I recently attended a very interesting talk, - Exploring the Impact of Artificial Intelligence: Prediction versus Judgment, - by University of Toronto professor Avi Goldfarb. The talk was based on recent research conducted with his UoT colleagues Ajay Agrawal and Joshua Gans. In addition to an in-depth paper aimed at a research audience, they’ve explained their work in two more general interest articles, one in the Harvard Business Review and the second in the MIT Sloan Management Review.
In their opinion, “the best way to assess the impact of radical technological change is to ask a fundamental question: How does the technology reduce costs? Only then can we really figure out how things might change.” For example, the semiconductor revolution can be viewed as being all about the dramatic reductions in the cost of arithmetic calculations. Before the advent of computers, arithmetic was done by humans with the aid of various kinds of devices, from the abacus to mechanical and electronic calculators.
Then came digital computers, which are essentially powerful calculators whose cost of arithmetic operations has precipitously decreased over the past several decades thanks to Moore’s Law. Over the years, we’ve learned to define all kinds of tasks in terms of such digital operations, e.g., inventory management, financial transactions, word processing, photography. Similarly, the economic value of the Internet revolution can be described as reducing the cost of communications and of search, thus enabling us to easily find and access all kinds of information, - including documents, pictures, music and videos.

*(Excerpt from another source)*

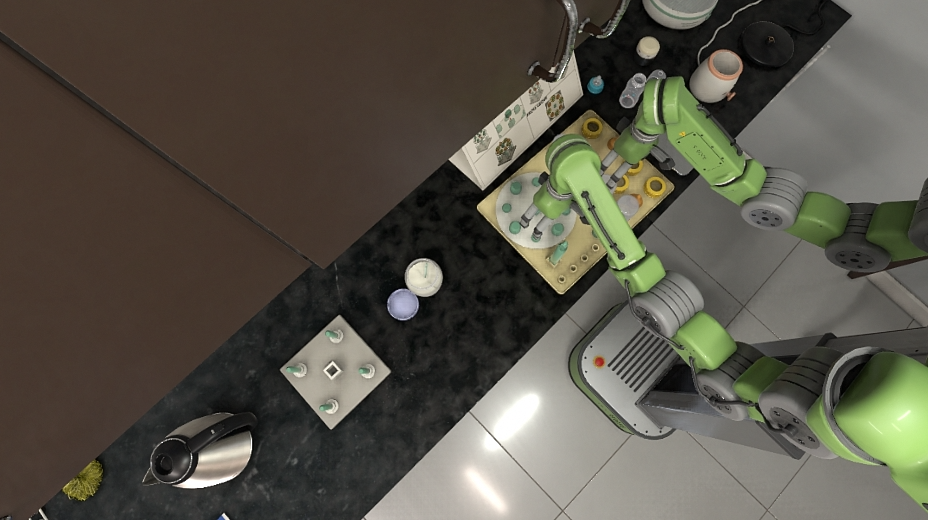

How does this framing now apply to our emerging AI revolution? After decades of promise and hype, AI seems to have finally arrived, - driven by the explosive growth of big data, inexpensive computing power and storage, and advanced algorithms like machine learning that enable us to analyze and extract insights from all that data. Agrawal, Fans and Goldfarb provide an elegant answer to this question in their HBR article. “Machine intelligence is, in its essence, a prediction technology, so the economic shift will center around a drop in the cost of prediction.”